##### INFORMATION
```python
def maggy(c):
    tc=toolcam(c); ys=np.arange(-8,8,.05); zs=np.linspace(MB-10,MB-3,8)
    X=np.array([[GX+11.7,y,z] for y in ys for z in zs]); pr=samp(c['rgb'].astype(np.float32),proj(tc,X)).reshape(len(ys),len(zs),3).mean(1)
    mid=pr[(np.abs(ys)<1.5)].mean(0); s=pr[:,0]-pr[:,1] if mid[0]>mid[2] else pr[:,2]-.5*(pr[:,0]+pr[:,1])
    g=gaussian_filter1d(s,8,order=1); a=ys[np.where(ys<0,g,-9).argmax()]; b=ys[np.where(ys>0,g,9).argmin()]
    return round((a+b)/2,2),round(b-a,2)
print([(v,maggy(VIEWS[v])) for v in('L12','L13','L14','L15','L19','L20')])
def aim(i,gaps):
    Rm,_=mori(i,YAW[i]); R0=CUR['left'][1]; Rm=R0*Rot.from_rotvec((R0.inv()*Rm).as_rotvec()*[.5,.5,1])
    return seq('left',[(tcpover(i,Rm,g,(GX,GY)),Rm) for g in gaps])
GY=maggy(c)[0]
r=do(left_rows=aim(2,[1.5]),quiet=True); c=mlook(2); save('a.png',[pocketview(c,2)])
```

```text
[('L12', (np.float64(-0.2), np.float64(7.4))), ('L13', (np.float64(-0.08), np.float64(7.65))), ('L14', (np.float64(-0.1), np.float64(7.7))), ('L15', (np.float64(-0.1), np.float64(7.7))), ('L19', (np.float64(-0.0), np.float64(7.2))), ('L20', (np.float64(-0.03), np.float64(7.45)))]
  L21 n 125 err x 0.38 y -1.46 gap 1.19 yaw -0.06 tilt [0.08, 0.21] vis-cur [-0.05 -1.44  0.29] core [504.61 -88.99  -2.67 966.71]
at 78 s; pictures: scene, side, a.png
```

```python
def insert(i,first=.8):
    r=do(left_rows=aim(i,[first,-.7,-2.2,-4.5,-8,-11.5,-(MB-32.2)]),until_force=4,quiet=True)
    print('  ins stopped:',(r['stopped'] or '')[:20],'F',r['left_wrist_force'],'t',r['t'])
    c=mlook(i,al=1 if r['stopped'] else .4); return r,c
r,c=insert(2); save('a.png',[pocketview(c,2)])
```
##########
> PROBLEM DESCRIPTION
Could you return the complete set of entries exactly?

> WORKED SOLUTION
```python
def maggy(c):
    tc=toolcam(c); ys=np.arange(-8,8,.05); zs=np.linspace(MB-10,MB-3,8)
    X=np.array([[GX+11.7,y,z] for y in ys for z in zs]); pr=samp(c['rgb'].astype(np.float32),proj(tc,X)).reshape(len(ys),len(zs),3).mean(1)
    mid=pr[(np.abs(ys)<1.5)].mean(0); s=pr[:,0]-pr[:,1] if mid[0]>mid[2] else pr[:,2]-.5*(pr[:,0]+pr[:,1])
    g=gaussian_filter1d(s,8,order=1); a=ys[np.where(ys<0,g,-9).argmax()]; b=ys[np.where(ys>0,g,9).argmin()]
    return round((a+b)/2,2),round(b-a,2)
print([(v,maggy(VIEWS[v])) for v in('L12','L13','L14','L15','L19','L20')])
def aim(i,gaps):
    Rm,_=mori(i,YAW[i]); R0=CUR['left'][1]; Rm=R0*Rot.from_rotvec((R0.inv()*Rm).as_rotvec()*[.5,.5,1])
    return seq('left',[(tcpover(i,Rm,g,(GX,GY)),Rm) for g in gaps])
GY=maggy(c)[0]
r=do(left_rows=aim(2,[1.5]),quiet=True); c=mlook(2); save('a.png',[pocketview(c,2)])
```

```text
[('L12', (np.float64(-0.2), np.float64(7.4))), ('L13', (np.float64(-0.08), np.float64(7.65))), ('L14', (np.float64(-0.1), np.float64(7.7))), ('L15', (np.float64(-0.1), np.float64(7.7))), ('L19', (np.float64(-0.0), np.float64(7.2))), ('L20', (np.float64(-0.03), np.float64(7.45)))]
  L21 n 125 err x 0.38 y -1.46 gap 1.19 yaw -0.06 tilt [0.08, 0.21] vis-cur [-0.05 -1.44  0.29] core [504.61 -88.99  -2.67 966.71]
at 78 s; pictures: scene, side, a.png
```

```python
def insert(i,first=.8):
    r=do(left_rows=aim(i,[first,-.7,-2.2,-4.5,-8,-11.5,-(MB-32.2)]),until_force=4,quiet=True)
    print('  ins stopped:',(r['stopped'] or '')[:20],'F',r['left_wrist_force'],'t',r['t'])
    c=mlook(i,al=1 if r['stopped'] else .4); return r,c
r,c=insert(2); save('a.png',[pocketview(c,2)])
```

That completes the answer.